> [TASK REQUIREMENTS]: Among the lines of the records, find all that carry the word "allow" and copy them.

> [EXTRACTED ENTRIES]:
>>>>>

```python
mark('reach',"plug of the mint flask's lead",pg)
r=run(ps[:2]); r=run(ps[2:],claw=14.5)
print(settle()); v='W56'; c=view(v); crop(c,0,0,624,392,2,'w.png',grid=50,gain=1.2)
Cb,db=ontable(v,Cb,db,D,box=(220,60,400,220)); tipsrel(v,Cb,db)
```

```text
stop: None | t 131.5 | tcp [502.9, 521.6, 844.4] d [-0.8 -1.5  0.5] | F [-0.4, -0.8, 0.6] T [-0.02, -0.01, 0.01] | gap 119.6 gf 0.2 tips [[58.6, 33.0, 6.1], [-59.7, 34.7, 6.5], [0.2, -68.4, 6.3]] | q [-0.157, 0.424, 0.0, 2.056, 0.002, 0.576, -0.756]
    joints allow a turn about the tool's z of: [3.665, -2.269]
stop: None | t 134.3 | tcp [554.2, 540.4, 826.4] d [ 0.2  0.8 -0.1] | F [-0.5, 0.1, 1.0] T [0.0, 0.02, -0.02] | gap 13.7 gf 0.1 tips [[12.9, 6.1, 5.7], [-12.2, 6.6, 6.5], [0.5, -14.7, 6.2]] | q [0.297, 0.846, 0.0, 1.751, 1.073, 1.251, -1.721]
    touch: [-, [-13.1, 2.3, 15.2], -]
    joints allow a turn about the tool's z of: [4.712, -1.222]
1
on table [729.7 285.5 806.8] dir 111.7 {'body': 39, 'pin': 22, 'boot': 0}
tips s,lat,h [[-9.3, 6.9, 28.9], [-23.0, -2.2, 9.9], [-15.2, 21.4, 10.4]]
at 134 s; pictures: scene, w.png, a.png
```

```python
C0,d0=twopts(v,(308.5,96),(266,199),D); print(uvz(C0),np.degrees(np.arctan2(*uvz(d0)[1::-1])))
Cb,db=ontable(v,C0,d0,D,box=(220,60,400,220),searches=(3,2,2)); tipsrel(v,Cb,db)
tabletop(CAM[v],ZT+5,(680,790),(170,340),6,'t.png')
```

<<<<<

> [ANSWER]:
    joints allow a turn about the tool's z of: [3.665, -2.269]
    joints allow a turn about the tool's z of: [4.712, -1.222]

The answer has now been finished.